La mayoría de los políticos, periodistas y estudiosos venezolanos de la política petrolera doméstica contemporánea, consideran que la “nacionalización” de la industria petrolera en 1976 fue un evento que cambió el rumbo tradicional de la industria petrolera venezolana, en el cual se impuso claramente una de las dos vertientes antagónicas que pugnaban por imponer los términos de la política petrolera venezolana.
En este caso se trataría de la cumbre alcanzada por la vertiente nacionalista, aquélla que trata de hundir sus raíces en el Decreto de Bolívar de 1829 sobre los derechos mineros del joven Estado colombiano y en la primera Ley de Hidrocarburos, la de 1920 y de Gumersindo Torres.

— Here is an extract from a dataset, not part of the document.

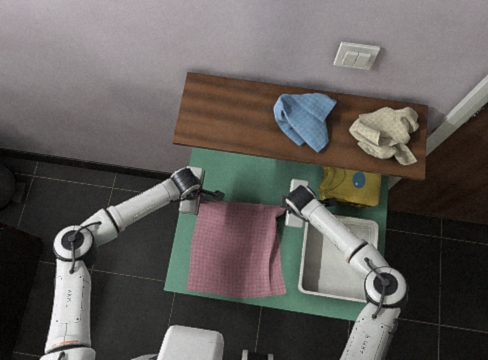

De tal manera, es factible hacer –y con frecuencia se ha hecho- un encadenamiento histórico de esta nacionalización para colocarla como punto culminante de las luchas de un sector de la sociedad venezolana por los derechos de la Nación sobre sus recursos de hidrocarburos. Vista de esa manera, la nacionalización de 1976 es contabilizada como una victoria en el combate contra el entreguismo rampante de los socios, abogados y gerentes criollos de las corporaciones petroleras internacionales. ([2])
En contraposición, relataremos esa historia, desde el punto de vista que hemos sostenido durante todos estos años. (Mendoza Pottellá, 1985, passim)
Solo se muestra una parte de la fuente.